在一个确定性严重缺失的社会里,投机的诱惑和收益必然会被放大,诚实的风险与代价随之增加,人们的价值观、正义观和贫富观将变得扭曲。遏止投机需要重建社会生活的确定性。
一味强调机会公平而不注重结果上的扶弱原则,可能导致弱势群体的生存状态跌破基本底线,生活难以为继。这就要求管理者必须积极动用公共资源来守住这条不可突破的底线。
在任何一个法治社会,管理者都必须与人民群众建立起无障碍的联系通道。这种联系通道既是自下而上的,也是自上而下的;既是人民群众的民意表达通道,也是执政者的管理输出通道。
诺贝尔经济学奖获得者斯蒂格利茨说过:“在21世纪初期,影响世界最大的两件事,一是新技术革命;二是中国的城市化。”随着这场史无前例的城市化运动的展开,中国社会面临剧烈转型,传统的农村社会不断解构,新型的城市社会正在形成。农村社会向城市社会转型是社会生产力发展的必然结果,然而问题在于,由于中国经济的高速发展,这种转型被压缩到一个很短的历史时期里。如此剧烈的社会转型必然带来深刻的利益格局调整,必然会引发社会矛盾,从而对传统的社会管理方式提出巨大挑战。
用法治精神打造确定性的社会
当前,中国社会正处于一个特定的历史发展阶段,市场经济的高速发展为社会创造了巨大财富,同时客观上推动了社会的分层与分化。在这样的社会背景下,过去灵活多变的管理方式所带来的优势和问题几乎同时呈现。因为灵活多变,社会管理者得以在这个剧烈变迁的时代成功地应对各种各样的问题和挑战。但也正是管理行为的灵活多变,又给一些人的投机留下了空间。历史经验告诉我们,投机从来就是失序的产物,社会越是失序,投机就越盛行。在一个确定性严重缺失的社会里,投机的诱惑和收益必然会被放大,诚实的风险与代价随之增加,人们的价值观、正义观和贫富观将变得扭曲。这种现象如果不能及时遏止和纠正,全社会将不得不为之付出沉重代价。
遏止投机需要重建社会生活的确定性。确定性是法治的重要精神之一。古代法家的代表人物商鞅曾用一个比喻表达了确定性的重要性:“一兔走,百人逐之,非此兔可分以为百,由名分未定。夫卖兔者满市而盗不敢取,由名分已定也。”无独有偶,美国联邦最高法院大法官杰克逊曾用一句话阐释过法律的确定性价值:“我作的判决之所以是终极性的不可推翻的,并不是因为我作的判决正确,恰恰相反,我之所以判决是正确的,是因为我的判决是不可推翻的。”唯有定分,方可止争。

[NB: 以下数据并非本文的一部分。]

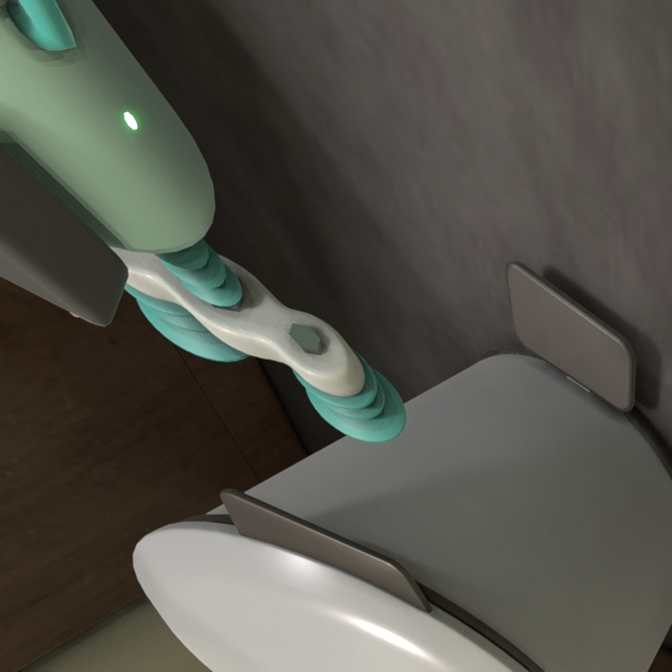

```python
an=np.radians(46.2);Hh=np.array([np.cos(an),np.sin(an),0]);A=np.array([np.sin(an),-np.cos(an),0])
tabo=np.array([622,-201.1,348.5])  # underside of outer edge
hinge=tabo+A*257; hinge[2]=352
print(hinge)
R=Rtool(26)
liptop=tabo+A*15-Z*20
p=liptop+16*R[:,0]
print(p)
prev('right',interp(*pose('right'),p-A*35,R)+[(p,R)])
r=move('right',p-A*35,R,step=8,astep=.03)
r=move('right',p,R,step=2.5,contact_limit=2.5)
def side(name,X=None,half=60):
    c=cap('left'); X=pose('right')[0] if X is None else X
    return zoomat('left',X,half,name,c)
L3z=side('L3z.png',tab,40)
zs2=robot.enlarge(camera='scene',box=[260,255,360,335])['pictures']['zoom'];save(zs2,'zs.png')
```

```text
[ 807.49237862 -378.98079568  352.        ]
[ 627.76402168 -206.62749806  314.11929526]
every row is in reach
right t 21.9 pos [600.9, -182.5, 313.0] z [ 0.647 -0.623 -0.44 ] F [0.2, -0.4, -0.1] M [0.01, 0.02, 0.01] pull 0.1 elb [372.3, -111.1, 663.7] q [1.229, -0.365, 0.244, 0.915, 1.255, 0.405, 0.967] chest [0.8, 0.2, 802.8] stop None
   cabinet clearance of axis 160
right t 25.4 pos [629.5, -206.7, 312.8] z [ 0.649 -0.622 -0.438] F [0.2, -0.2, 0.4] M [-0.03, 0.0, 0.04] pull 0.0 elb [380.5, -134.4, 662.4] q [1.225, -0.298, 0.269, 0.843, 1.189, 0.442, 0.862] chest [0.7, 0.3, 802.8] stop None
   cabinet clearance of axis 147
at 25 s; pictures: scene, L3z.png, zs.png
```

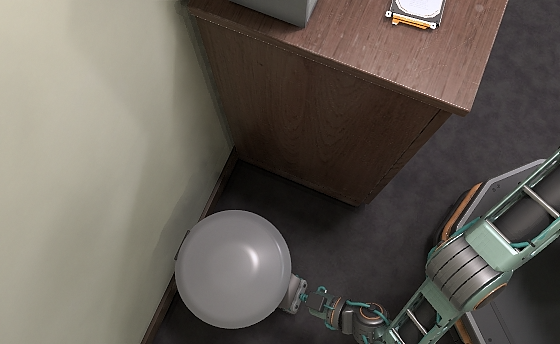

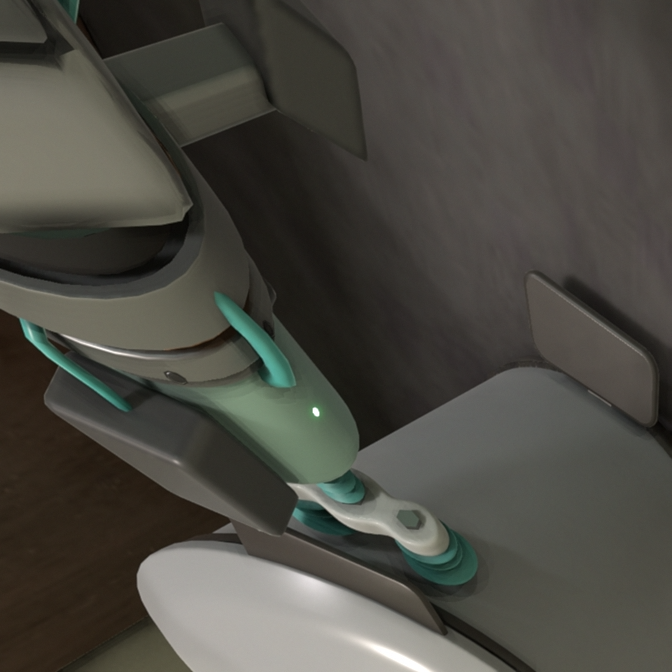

从某种意义上说,法治就是社会生活的确定性。然而,在目前的社会管理过程中,确定性的实现还存在诸多现实中的困难和认识上的偏差,动拆迁补偿就是一个突出例子。多年来,一些政府官员在执行政策的过程中,没有深刻认识到补偿标准的确定性在稳定被动迁人的利益预期、明确政府不可突破的政策底线以及维护政府公信力等方面的重要性,往往在不堪其扰的情况下或主动或被动地放弃政策底线,希望以个别的妥协换取整个项目的推进。短期来看,这种个别妥协的确可以起到一定的即时效果,但长期来看,这种以牺牲确定性为代价的妥协是经不起推敲的,会让人错误地认为 “会哭的孩子有奶吃”。花钱买太平,最后的结果必然是越买越不太平。以这种方式 “摆平”的只是局部和一时,“摆不平”的却是全局和长久,满足的只是漫天要价的个别投机者,伤害的却是善良诚实的多数老百姓。就此而言,转型时期的中国需要用法治精神打造一个确定性的社会。